Since then there has been a rush by companies like Google, Meta and Anthropic to develop their own LLM models to compete with ChatGPT. But at a cost of half a million dollars plus just to pay for the electricity bill to train these models it’s not exactly what you might call accessible. This has however, led to innovations that are within reach of most organisations. Innovations like RAG which enable models to search and work with a company’s documents, and fine-tuning, which train a model to imitate a specific style or persona.

So many terms

So what’s the problem. Well the problem is that the term Generative AI has been broadened to include all the models and techniques that have been used to generate synthetic data plus the new techniques are associated with LLM’s such as fine-tuning and RAG, plus anything else that that wants to jump on this hype train. But why do I care about all this? Well I’ll give you an example. One of my areas of interest is time-series forecasting. Given a sequence of historical events predict what will happen in the future. Now it may surprise you but we can and do use exactly the same Autoregressive model types that are used in Generative AI, but we’re not generating synthetic data we’re predicting the future and so on that basis I don’t think we should describe what we’re doing as Generative AI. However, an active area of research in our space uses LLM’s or LLM like models to do the forecasting. TimeGPT from Nixtla is just one example and was the first to do this, and essentially adopted the ethos of using large datasets and transfer learning. Now they describe this as Generative AI, which of course they are perfectly entitled to do, but now I have a conundrum. If I’m using the same types of models as those used in Generative AI and now there is precedent for others in our field to describe what we’re doing as Generative AI, then shouldn’t I follow suit? And herein lies the problem. AI vendors are being pressured into adopting the Generative AI term because it’s been marketed so successfully that everyone wants to join in. So naturally its definition is destined to become more fuzzy and bloated over time as more businesses look to associate themselves with the most successful term since Crypto.

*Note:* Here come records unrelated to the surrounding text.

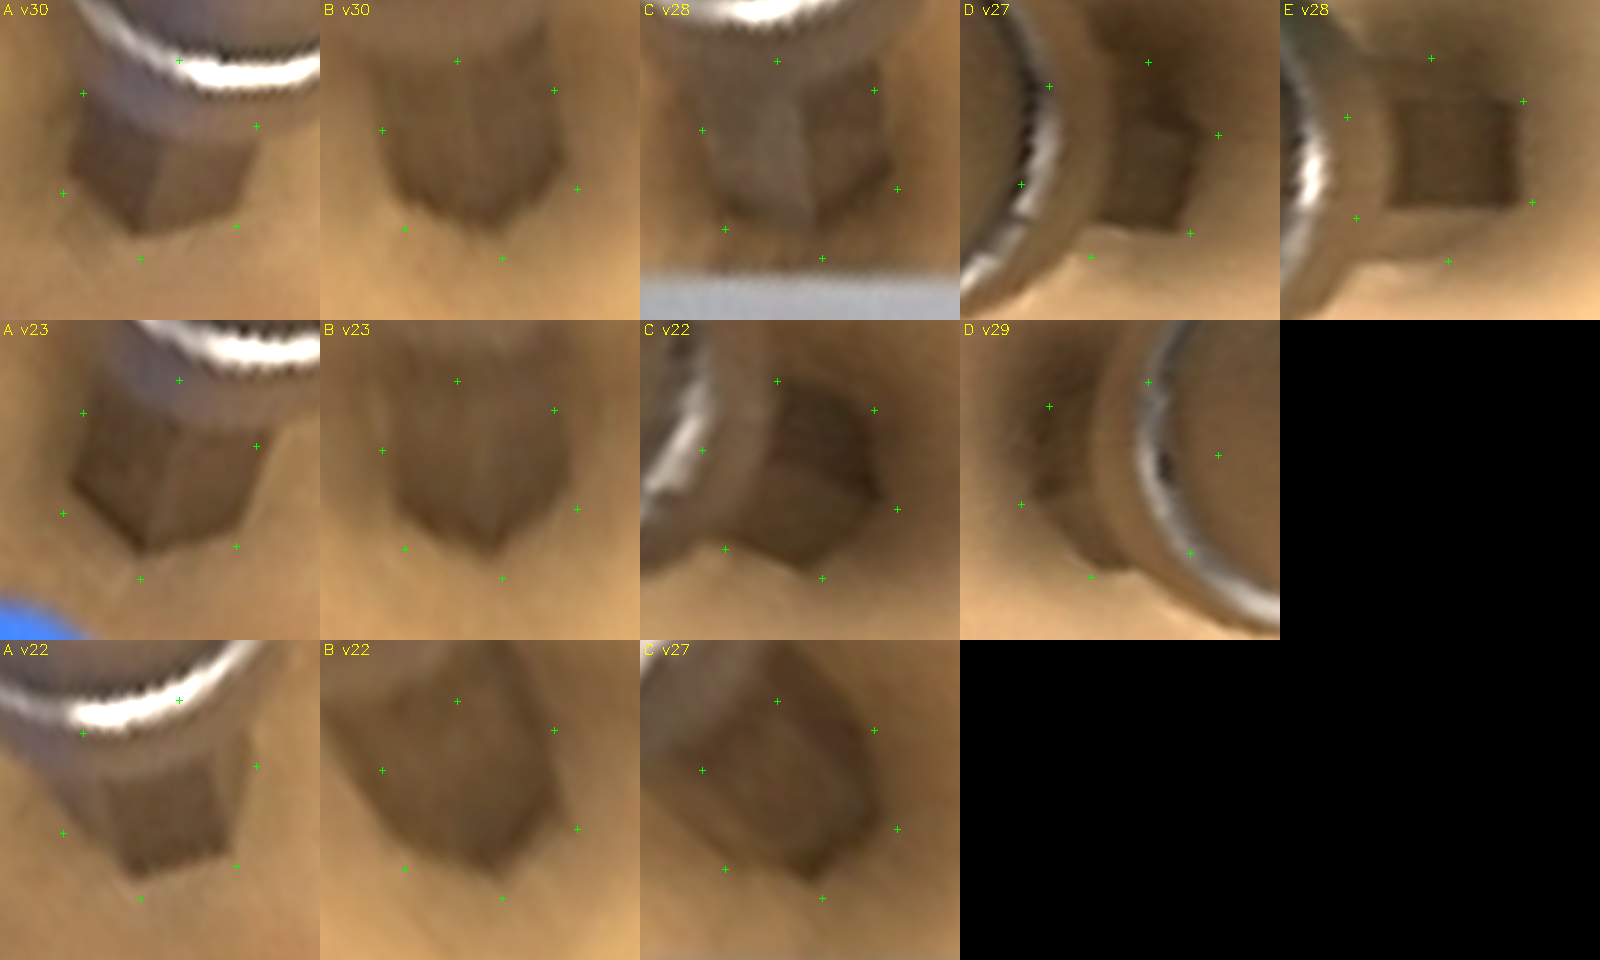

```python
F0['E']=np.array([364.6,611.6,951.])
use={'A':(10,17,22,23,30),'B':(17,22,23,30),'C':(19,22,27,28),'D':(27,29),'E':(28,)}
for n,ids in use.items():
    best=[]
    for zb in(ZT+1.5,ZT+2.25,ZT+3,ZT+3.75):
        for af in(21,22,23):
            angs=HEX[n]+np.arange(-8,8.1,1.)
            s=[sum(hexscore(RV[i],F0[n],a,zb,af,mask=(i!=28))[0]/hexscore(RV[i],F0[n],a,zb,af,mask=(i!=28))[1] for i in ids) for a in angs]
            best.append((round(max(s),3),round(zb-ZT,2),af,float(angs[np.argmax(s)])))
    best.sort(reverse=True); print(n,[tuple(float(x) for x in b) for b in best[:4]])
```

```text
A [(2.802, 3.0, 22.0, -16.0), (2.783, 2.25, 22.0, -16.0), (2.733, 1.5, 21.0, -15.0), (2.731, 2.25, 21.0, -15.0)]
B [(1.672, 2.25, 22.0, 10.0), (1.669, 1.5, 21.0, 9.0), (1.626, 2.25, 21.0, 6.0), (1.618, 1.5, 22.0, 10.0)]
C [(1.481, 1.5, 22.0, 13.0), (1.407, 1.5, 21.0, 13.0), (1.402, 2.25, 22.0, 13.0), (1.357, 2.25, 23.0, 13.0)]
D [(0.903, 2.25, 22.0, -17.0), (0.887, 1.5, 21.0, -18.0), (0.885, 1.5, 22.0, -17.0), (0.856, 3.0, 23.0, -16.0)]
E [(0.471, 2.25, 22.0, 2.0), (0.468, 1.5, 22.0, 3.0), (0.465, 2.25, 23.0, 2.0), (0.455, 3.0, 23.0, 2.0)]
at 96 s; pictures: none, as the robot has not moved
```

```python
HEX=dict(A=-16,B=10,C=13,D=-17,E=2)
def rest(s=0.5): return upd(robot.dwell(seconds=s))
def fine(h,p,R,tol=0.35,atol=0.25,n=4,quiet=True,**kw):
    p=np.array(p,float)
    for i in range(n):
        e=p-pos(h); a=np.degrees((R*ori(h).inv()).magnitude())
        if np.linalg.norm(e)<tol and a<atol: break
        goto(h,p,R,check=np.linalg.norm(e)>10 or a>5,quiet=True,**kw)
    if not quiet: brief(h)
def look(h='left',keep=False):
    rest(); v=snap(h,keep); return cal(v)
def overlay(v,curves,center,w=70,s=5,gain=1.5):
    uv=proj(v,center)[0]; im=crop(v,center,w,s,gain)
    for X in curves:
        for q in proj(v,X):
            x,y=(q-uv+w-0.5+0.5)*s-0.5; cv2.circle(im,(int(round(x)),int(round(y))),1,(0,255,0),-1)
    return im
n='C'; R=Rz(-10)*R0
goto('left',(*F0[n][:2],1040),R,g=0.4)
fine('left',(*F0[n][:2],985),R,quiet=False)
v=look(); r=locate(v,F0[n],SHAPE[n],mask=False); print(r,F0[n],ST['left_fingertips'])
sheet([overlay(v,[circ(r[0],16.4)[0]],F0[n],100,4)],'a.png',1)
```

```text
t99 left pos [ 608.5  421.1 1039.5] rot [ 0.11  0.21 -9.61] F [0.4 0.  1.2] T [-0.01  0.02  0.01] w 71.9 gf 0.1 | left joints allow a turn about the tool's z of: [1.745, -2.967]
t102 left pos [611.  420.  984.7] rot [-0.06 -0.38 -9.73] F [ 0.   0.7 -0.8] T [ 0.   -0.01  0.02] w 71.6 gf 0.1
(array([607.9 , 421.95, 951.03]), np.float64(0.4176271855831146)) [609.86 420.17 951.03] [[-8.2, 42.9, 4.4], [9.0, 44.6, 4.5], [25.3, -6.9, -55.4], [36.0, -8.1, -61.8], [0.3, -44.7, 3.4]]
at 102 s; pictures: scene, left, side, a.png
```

I’m not advocating a definition of the term either, because here’s my take:

Just as I realised the difference between AI and Machine Learning was insignificant, so too is the distinction between Generative AI, Deep Learning, and Machine Learning.

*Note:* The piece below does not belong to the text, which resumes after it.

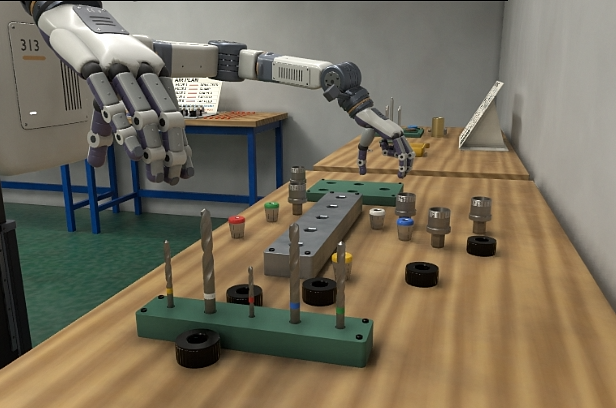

I don’t care what we label these things and I don’t think you should either. What I care about are performance metrics that tell me how well a model is able to complete a task. I care about what problems a model is capable of solving. I care about how much it costs to train and deploy. I care about how frequently it will need to be updated. I care about how robust it is and how well I can trust it. I care about how it can be integrated into my existing systems, and I care about what resources and skills are going to be required to maintain it. And so I think it would be breath of fresh air if we could just focus a little bit more on these things and not get too hung up on the terminology.

So back to DeepDream, does it qualify as GenAI or not? Somewhat predictably my answer is: I don’t care… let’s just enjoy it for what it is - a fun, quirky and very trippy little video.

This post is licensed under CC BY 4.0 by the author.